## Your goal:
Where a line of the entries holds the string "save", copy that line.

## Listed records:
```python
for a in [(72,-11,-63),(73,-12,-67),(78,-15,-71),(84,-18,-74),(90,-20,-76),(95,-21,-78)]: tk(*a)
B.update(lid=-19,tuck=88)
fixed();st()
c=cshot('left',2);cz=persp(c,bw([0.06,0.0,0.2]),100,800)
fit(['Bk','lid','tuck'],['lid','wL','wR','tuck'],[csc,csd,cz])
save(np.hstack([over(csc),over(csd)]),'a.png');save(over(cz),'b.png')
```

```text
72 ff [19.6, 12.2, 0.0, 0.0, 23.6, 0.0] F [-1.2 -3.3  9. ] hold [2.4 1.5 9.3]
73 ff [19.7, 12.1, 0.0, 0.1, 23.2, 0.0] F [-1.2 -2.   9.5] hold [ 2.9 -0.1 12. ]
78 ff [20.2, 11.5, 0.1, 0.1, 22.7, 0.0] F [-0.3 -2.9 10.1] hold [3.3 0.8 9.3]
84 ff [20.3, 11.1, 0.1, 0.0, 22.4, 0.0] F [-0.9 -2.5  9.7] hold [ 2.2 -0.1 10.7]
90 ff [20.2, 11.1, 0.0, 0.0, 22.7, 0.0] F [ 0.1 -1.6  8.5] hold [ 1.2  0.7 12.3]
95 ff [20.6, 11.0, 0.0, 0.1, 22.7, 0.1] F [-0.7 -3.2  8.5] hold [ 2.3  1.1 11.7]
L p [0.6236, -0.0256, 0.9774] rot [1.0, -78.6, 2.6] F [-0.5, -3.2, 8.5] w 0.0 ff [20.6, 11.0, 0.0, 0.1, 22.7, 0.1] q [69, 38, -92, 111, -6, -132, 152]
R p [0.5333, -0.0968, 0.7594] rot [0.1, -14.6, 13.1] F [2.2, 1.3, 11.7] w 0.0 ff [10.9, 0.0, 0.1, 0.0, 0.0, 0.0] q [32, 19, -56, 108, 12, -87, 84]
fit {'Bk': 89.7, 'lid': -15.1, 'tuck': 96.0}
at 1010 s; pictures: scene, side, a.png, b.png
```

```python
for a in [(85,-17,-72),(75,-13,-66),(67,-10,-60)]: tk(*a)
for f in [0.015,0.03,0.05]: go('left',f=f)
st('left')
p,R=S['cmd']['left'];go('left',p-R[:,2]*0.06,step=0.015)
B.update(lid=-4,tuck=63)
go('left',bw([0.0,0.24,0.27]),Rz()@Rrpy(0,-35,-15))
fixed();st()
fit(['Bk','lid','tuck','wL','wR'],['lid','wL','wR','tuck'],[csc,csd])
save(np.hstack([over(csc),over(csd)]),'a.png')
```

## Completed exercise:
save(np.hstack([over(csc),over(csd)]),'a.png');save(over(cz),'b.png')
save(np.hstack([over(csc),over(csd)]),'a.png')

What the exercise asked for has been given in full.